A sobering message about the future at the biggest party of AI

More than 13,000 artificial intelligence maves flocked to Vancouver this week for the world’s leading academic AI conference, NeurIPS. The location included a maze of colorful company cabins to attract recruits for projects such as doctor’s software. Google handed out free baggage trays and socks with the colorful bicycles that employees ride on campus, while IBM offered hats with “I ❤️A????”.

On Tuesday evening, Google and Uber organized well-run parties with excess parties. The next morning at 8.30 am, one of the best Google researchers gave a keynote with a sobering message about the future of AI.

Blaise Aguera y Arcas praised the revolutionary technique known as deep learning, allowing teams like his phones to recognize phones and voices. He also regretted the limitations of that technology, designing software called artificial neural networks that could become better in a specific task through experience or seeing labeled examples of correct answers.

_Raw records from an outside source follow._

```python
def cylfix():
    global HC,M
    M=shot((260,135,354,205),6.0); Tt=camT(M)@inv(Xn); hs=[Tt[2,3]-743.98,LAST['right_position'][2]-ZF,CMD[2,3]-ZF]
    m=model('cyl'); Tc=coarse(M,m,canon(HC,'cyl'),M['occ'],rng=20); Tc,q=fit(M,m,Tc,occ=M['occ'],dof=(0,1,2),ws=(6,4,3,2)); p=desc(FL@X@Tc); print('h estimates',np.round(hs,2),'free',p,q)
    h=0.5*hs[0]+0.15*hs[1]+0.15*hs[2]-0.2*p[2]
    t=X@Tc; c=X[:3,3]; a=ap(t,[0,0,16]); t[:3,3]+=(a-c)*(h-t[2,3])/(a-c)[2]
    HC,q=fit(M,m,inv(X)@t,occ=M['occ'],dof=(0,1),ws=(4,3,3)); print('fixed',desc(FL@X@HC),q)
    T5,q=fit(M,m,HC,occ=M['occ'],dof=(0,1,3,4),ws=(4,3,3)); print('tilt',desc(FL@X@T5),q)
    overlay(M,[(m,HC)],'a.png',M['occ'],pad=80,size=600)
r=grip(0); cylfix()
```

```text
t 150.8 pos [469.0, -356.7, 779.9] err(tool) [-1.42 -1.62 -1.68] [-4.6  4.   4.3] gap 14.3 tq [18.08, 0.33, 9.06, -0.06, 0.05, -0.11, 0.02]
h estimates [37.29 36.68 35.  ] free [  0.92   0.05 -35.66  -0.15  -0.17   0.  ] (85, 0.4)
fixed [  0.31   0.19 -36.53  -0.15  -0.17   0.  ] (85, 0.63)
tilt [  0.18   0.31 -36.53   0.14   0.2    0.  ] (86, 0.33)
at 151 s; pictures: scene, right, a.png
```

“We are a bit like the dog that took the car,” said Aguera y Arcas. Deep learning has quickly brought down a number of long-term challenges in AI – but does not immediately seem suitable for many who remain. Problems that involve reasoning or social intelligence, such as weighing a potential appointment in the way a person would act, are still out of reach, he said. “All the models we have learned to train are about passing a test or winning a game with a score [but so many things] that intelligences do not fall under that heading,” he said.

Hours later, one of the three researchers who were the godfathers of deep learning also pointed to the limitations of the technology he had helped bring into the world. Yoshua Bengio, director of Mila, an AI institute in Montreal, recently shared the highest prize in computer science with two other researchers for starting the deep learning revolution. But he noted that the technique produces highly specialized results; a system that is trained to show superhuman performance in one video game is unable to play the other. “We have machines that learn in a very scary way,” said Bengio. “They need much more data to learn a task than human examples of intelligence, and they still make stupid mistakes.”

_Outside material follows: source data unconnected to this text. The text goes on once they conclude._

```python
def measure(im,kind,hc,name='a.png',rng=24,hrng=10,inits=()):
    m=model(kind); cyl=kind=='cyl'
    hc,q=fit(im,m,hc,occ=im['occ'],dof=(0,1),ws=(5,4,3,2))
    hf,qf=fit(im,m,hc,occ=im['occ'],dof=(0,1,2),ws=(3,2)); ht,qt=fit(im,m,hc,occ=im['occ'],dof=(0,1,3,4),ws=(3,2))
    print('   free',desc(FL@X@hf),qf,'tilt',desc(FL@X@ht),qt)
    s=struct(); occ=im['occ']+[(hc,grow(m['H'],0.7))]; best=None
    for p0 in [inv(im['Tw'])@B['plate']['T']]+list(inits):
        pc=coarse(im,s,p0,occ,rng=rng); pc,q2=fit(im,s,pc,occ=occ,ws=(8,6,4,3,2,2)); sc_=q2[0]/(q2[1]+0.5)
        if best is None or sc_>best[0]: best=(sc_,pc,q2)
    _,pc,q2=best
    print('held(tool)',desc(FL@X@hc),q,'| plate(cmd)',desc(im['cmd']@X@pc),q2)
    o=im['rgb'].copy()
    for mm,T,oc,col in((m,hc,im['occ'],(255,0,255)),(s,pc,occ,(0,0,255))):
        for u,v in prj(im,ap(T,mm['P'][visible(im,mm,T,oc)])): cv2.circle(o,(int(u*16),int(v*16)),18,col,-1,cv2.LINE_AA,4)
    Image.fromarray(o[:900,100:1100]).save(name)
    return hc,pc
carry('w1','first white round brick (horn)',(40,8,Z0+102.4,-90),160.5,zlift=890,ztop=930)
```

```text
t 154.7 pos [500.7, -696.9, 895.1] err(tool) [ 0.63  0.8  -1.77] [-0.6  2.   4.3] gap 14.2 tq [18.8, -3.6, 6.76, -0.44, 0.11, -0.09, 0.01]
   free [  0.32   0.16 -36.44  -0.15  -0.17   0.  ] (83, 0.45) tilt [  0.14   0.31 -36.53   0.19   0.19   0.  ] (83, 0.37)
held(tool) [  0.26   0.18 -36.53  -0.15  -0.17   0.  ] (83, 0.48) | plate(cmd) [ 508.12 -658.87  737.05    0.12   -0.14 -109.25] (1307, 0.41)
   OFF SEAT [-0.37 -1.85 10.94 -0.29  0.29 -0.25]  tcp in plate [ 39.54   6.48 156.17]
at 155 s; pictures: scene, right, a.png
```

Bengio and Aguera y Arcas both urged NeurIPS participants to think more about the biological roots of natural intelligence. Aguera y Arcas showed the results of experiments in which simulated bacteria were adapted to search for food and to communicate via a form of artificial evolution. Bengio discussed early work to make profound learning systems flexible enough to handle situations that are very different from those they were trained in, and made an analogy with how people can handle new scenarios, such as driving in another city or country.